Thomas Lecky (centre), pioneer in cattle breeding, receiving the
first Noman Manley Award for Excellence, an illuminated scroll, from
Mrs. Edna Manley. Prime Minister, the Hon. Hugh Shearer,
applauds. File
Photo. |
DR. THE HON. THOMAS P. LECKY, PH.D., O.M., O. J.,
O.B.E. (1904-1994)
Thomas Lecky, was born on a
small farm in Portland in 1904. The first Jamaican to receive a
Ph.D. in
agriculture, his work would revolutionize the Jamaican dairy industry and
improve the lives of countless small farmers.
Young T.P.
received a merit scholarship to attend the Farm School at Hope Gardens in
St. Andrew (now part of the College of Arts and Sciences, CASE, Portland).

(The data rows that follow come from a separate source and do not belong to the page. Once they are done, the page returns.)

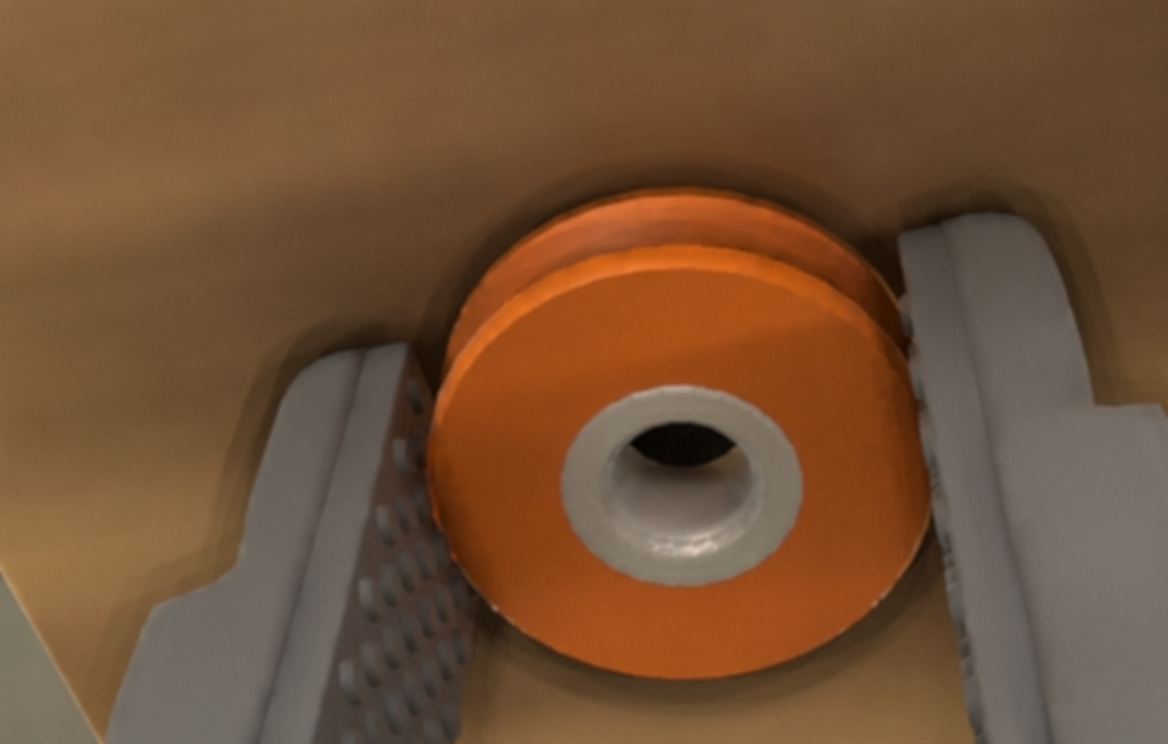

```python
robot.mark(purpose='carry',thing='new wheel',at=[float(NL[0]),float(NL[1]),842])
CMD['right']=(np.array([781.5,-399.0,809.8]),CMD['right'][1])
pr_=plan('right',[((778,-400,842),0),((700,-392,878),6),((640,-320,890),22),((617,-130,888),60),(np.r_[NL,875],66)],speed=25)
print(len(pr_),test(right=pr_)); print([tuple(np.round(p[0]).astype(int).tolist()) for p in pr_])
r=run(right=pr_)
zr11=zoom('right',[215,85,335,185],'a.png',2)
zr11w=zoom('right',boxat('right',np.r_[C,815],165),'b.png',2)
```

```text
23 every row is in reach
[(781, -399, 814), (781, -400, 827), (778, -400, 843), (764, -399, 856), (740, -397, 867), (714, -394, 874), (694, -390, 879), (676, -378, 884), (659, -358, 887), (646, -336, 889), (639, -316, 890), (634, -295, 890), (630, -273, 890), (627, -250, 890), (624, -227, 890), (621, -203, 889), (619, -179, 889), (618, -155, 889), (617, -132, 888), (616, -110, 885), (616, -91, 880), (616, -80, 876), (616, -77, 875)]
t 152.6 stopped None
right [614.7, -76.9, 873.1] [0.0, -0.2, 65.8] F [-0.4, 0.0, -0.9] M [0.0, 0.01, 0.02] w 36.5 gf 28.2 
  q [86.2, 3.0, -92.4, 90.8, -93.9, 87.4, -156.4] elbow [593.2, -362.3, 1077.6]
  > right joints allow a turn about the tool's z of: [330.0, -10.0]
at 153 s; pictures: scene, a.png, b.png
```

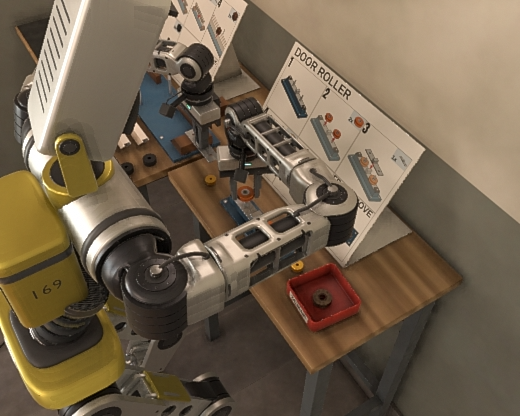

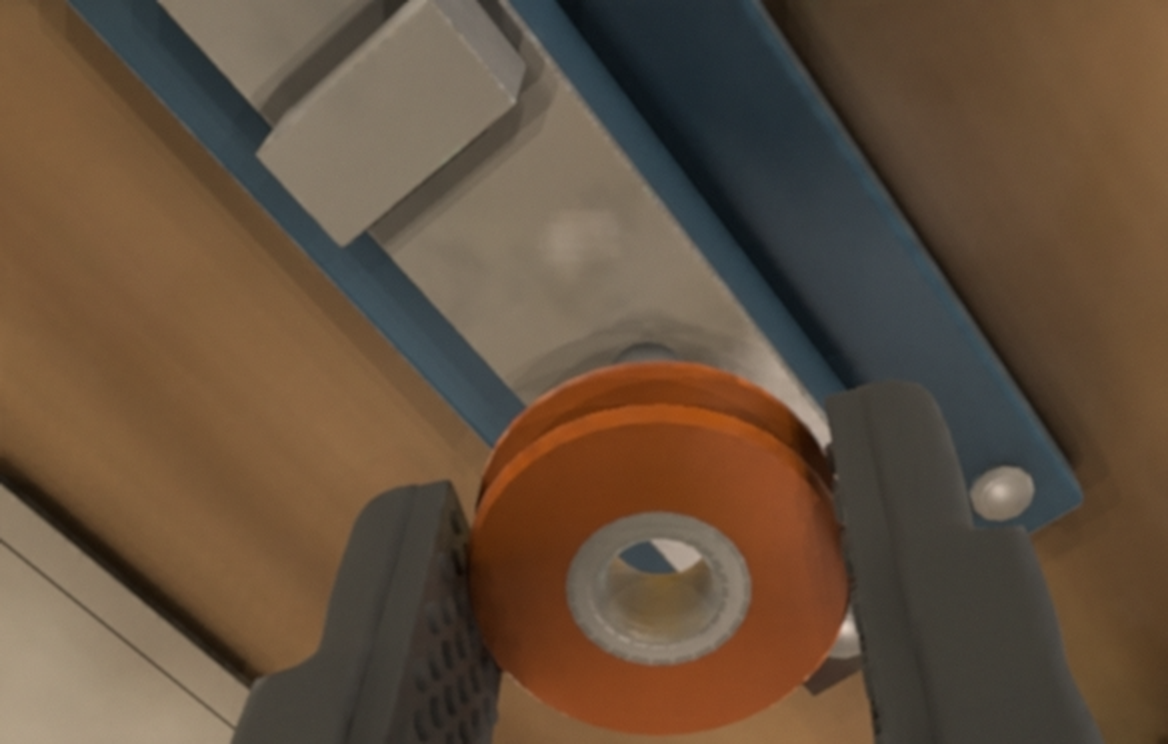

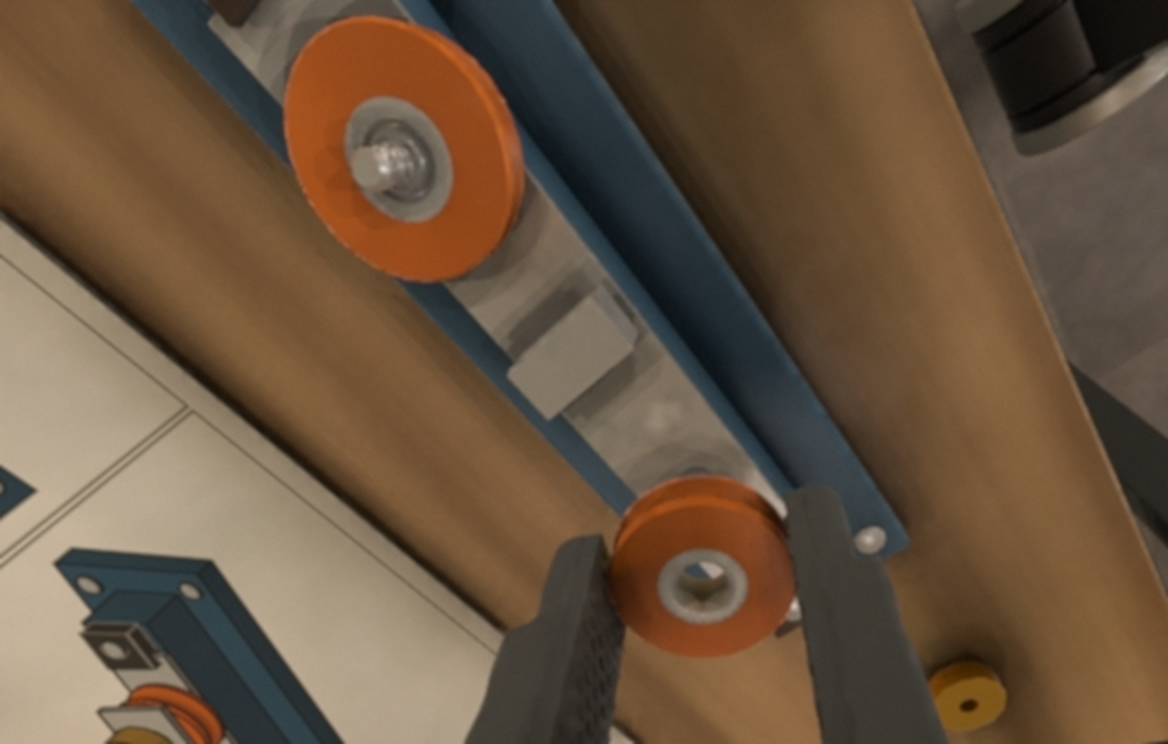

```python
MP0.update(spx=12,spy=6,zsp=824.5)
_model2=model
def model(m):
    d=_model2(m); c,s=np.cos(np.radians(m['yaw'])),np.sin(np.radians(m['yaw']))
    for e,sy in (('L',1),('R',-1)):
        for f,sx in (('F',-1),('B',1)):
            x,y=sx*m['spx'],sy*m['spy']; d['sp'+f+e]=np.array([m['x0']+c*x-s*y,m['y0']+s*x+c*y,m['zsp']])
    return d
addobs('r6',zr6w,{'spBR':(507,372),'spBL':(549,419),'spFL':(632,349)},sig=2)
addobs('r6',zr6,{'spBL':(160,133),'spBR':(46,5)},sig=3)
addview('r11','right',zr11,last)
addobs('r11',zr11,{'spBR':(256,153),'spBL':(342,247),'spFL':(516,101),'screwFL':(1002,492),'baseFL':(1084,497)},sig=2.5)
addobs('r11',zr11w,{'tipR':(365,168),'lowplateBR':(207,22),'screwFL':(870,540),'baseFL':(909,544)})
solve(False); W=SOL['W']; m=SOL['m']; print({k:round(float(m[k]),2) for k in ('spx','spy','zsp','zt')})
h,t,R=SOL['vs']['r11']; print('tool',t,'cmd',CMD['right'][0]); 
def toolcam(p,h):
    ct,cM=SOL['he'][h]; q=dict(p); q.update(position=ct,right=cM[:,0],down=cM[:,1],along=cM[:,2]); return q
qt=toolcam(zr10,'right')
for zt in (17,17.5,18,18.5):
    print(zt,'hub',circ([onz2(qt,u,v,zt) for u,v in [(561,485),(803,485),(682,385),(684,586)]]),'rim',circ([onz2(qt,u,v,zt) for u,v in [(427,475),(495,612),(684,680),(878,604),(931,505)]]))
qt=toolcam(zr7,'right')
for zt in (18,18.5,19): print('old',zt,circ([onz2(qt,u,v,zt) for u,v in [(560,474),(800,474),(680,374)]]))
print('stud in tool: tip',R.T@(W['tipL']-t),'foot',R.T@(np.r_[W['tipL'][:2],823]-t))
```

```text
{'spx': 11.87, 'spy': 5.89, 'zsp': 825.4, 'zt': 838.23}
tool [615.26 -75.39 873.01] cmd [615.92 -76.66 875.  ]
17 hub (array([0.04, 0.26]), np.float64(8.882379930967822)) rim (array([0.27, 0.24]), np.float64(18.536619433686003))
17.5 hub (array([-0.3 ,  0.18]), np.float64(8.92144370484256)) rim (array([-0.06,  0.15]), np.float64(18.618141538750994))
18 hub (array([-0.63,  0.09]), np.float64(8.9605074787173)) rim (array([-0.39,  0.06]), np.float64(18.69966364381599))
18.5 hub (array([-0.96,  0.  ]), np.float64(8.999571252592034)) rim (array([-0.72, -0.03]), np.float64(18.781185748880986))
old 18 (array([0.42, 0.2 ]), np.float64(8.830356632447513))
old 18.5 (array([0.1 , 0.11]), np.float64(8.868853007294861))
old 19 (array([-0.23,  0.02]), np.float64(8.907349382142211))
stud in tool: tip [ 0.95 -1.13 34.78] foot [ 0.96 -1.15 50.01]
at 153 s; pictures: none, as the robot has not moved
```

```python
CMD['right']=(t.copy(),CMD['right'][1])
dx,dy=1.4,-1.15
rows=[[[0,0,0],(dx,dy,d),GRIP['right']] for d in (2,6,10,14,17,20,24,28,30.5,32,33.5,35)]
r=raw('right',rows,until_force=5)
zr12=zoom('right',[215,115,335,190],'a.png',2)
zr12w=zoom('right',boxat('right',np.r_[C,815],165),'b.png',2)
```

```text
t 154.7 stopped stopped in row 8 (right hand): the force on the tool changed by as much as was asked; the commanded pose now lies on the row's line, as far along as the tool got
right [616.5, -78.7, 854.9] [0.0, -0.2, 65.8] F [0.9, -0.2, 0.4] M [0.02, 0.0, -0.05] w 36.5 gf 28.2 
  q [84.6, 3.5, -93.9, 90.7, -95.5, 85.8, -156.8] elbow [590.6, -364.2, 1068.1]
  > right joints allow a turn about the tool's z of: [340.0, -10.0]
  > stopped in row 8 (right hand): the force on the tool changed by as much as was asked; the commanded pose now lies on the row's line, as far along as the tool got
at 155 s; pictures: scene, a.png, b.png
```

From an early age T.P. was closely attuned to the challenges of small
farming having watched his father lose his banana crop as a result of
hurricanes three years in a row. Aware too that many of his friends and
family members in Portland suffered from an unbalanced diet, he became
particularly interested in cattle, convinced that milk and beef could help
satisfy protein needs that were not being met. Livestock also seemed a
wiser bet than a focus on crops alone.
After
graduating, Lecky went to work for the government at Hope in 1925. He
became closely involved with assessing the suitability of new breeds of
cattle being introduced to Jamaica and testing their reaction to local
conditions. Lecky learned that the cattle in Jamaica at that time were not
well suited to life on hillsides where many small farmers had holdings.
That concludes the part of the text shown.